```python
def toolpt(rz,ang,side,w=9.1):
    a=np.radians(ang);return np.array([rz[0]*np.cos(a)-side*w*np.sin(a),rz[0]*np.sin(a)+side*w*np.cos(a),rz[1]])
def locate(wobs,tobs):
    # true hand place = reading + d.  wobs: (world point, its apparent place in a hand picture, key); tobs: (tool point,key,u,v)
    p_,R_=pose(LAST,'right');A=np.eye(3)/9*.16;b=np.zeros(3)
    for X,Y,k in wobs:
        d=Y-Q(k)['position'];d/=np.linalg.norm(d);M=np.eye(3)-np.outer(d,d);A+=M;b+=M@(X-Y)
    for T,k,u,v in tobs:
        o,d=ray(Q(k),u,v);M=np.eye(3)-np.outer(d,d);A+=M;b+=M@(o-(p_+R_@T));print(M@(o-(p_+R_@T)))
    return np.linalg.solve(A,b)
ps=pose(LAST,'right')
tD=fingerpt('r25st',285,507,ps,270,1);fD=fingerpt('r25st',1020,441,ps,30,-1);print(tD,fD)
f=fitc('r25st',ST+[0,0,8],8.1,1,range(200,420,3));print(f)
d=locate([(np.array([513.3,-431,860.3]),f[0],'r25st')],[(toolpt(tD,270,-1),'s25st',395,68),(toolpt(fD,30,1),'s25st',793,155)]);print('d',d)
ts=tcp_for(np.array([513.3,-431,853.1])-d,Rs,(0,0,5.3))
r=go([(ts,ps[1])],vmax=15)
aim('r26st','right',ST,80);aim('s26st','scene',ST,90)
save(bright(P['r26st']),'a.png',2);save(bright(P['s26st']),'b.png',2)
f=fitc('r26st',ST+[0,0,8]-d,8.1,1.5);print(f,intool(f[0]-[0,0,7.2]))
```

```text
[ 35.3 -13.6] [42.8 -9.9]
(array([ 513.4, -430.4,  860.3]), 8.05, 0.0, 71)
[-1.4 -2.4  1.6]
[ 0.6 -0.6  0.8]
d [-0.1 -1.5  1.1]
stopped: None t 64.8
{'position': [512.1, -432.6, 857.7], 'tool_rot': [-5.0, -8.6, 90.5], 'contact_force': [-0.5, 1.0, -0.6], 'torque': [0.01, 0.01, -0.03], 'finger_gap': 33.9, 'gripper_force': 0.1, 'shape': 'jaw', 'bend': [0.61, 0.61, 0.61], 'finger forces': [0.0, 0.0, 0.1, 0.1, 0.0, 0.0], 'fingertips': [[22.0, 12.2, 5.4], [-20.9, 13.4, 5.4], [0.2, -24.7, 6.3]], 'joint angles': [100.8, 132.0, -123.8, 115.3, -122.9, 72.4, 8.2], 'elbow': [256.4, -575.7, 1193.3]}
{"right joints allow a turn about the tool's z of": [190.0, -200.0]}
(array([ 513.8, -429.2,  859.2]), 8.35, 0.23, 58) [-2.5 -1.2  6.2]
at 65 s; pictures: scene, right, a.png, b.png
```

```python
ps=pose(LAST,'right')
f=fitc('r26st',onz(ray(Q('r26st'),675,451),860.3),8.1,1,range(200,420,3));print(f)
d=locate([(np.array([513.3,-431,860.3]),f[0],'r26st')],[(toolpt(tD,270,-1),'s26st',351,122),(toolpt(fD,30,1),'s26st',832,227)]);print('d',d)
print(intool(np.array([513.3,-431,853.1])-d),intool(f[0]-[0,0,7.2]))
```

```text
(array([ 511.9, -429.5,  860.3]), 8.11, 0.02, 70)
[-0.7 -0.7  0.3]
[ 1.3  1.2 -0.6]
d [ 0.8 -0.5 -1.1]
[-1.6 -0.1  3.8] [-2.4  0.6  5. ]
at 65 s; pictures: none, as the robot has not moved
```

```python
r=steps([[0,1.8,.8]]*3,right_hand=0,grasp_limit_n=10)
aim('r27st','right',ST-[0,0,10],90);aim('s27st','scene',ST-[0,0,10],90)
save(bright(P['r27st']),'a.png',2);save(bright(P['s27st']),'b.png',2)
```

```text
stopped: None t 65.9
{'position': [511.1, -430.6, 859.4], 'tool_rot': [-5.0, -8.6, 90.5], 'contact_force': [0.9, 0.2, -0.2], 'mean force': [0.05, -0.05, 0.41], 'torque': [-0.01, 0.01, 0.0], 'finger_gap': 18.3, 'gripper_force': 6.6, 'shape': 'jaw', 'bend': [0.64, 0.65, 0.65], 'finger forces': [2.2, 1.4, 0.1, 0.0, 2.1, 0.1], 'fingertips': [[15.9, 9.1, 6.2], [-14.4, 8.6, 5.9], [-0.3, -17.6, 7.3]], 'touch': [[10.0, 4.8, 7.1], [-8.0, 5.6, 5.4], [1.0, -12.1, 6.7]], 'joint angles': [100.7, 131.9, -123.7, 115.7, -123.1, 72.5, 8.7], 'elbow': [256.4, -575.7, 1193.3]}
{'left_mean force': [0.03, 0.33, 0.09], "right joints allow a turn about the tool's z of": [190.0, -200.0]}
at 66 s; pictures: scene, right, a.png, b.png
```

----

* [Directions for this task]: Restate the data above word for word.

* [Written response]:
```python
def toolpt(rz,ang,side,w=9.1):
    a=np.radians(ang);return np.array([rz[0]*np.cos(a)-side*w*np.sin(a),rz[0]*np.sin(a)+side*w*np.cos(a),rz[1]])
def locate(wobs,tobs):
    # true hand place = reading + d.  wobs: (world point, its apparent place in a hand picture, key); tobs: (tool point,key,u,v)
    p_,R_=pose(LAST,'right');A=np.eye(3)/9*.16;b=np.zeros(3)
    for X,Y,k in wobs:
        d=Y-Q(k)['position'];d/=np.linalg.norm(d);M=np.eye(3)-np.outer(d,d);A+=M;b+=M@(X-Y)
    for T,k,u,v in tobs:
        o,d=ray(Q(k),u,v);M=np.eye(3)-np.outer(d,d);A+=M;b+=M@(o-(p_+R_@T));print(M@(o-(p_+R_@T)))
    return np.linalg.solve(A,b)
ps=pose(LAST,'right')
tD=fingerpt('r25st',285,507,ps,270,1);fD=fingerpt('r25st',1020,441,ps,30,-1);print(tD,fD)
f=fitc('r25st',ST+[0,0,8],8.1,1,range(200,420,3));print(f)
d=locate([(np.array([513.3,-431,860.3]),f[0],'r25st')],[(toolpt(tD,270,-1),'s25st',395,68),(toolpt(fD,30,1),'s25st',793,155)]);print('d',d)
ts=tcp_for(np.array([513.3,-431,853.1])-d,Rs,(0,0,5.3))
r=go([(ts,ps[1])],vmax=15)
aim('r26st','right',ST,80);aim('s26st','scene',ST,90)
save(bright(P['r26st']),'a.png',2);save(bright(P['s26st']),'b.png',2)
f=fitc('r26st',ST+[0,0,8]-d,8.1,1.5);print(f,intool(f[0]-[0,0,7.2]))
```

```text
[ 35.3 -13.6] [42.8 -9.9]
(array([ 513.4, -430.4,  860.3]), 8.05, 0.0, 71)
[-1.4 -2.4  1.6]
[ 0.6 -0.6  0.8]
d [-0.1 -1.5  1.1]
stopped: None t 64.8
{'position': [512.1, -432.6, 857.7], 'tool_rot': [-5.0, -8.6, 90.5], 'contact_force': [-0.5, 1.0, -0.6], 'torque': [0.01, 0.01, -0.03], 'finger_gap': 33.9, 'gripper_force': 0.1, 'shape': 'jaw', 'bend': [0.61, 0.61, 0.61], 'finger forces': [0.0, 0.0, 0.1, 0.1, 0.0, 0.0], 'fingertips': [[22.0, 12.2, 5.4], [-20.9, 13.4, 5.4], [0.2, -24.7, 6.3]], 'joint angles': [100.8, 132.0, -123.8, 115.3, -122.9, 72.4, 8.2], 'elbow': [256.4, -575.7, 1193.3]}
{"right joints allow a turn about the tool's z of": [190.0, -200.0]}
(array([ 513.8, -429.2,  859.2]), 8.35, 0.23, 58) [-2.5 -1.2  6.2]
at 65 s; pictures: scene, right, a.png, b.png
```

```python
ps=pose(LAST,'right')
f=fitc('r26st',onz(ray(Q('r26st'),675,451),860.3),8.1,1,range(200,420,3));print(f)
d=locate([(np.array([513.3,-431,860.3]),f[0],'r26st')],[(toolpt(tD,270,-1),'s26st',351,122),(toolpt(fD,30,1),'s26st',832,227)]);print('d',d)
print(intool(np.array([513.3,-431,853.1])-d),intool(f[0]-[0,0,7.2]))
```

```text
(array([ 511.9, -429.5,  860.3]), 8.11, 0.02, 70)
[-0.7 -0.7  0.3]
[ 1.3  1.2 -0.6]
d [ 0.8 -0.5 -1.1]
[-1.6 -0.1  3.8] [-2.4  0.6  5. ]
at 65 s; pictures: none, as the robot has not moved
```

```python
r=steps([[0,1.8,.8]]*3,right_hand=0,grasp_limit_n=10)
aim('r27st','right',ST-[0,0,10],90);aim('s27st','scene',ST-[0,0,10],90)
save(bright(P['r27st']),'a.png',2);save(bright(P['s27st']),'b.png',2)
```

```text
stopped: None t 65.9
{'position': [511.1, -430.6, 859.4], 'tool_rot': [-5.0, -8.6, 90.5], 'contact_force': [0.9, 0.2, -0.2], 'mean force': [0.05, -0.05, 0.41], 'torque': [-0.01, 0.01, 0.0], 'finger_gap': 18.3, 'gripper_force': 6.6, 'shape': 'jaw', 'bend': [0.64, 0.65, 0.65], 'finger forces': [2.2, 1.4, 0.1, 0.0, 2.1, 0.1], 'fingertips': [[15.9, 9.1, 6.2], [-14.4, 8.6, 5.9], [-0.3, -17.6, 7.3]], 'touch': [[10.0, 4.8, 7.1], [-8.0, 5.6, 5.4], [1.0, -12.1, 6.7]], 'joint angles': [100.7, 131.9, -123.7, 115.7, -123.1, 72.5, 8.7], 'elbow': [256.4, -575.7, 1193.3]}
{'left_mean force': [0.03, 0.33, 0.09], "right joints allow a turn about the tool's z of": [190.0, -200.0]}
at 66 s; pictures: scene, right, a.png, b.png
```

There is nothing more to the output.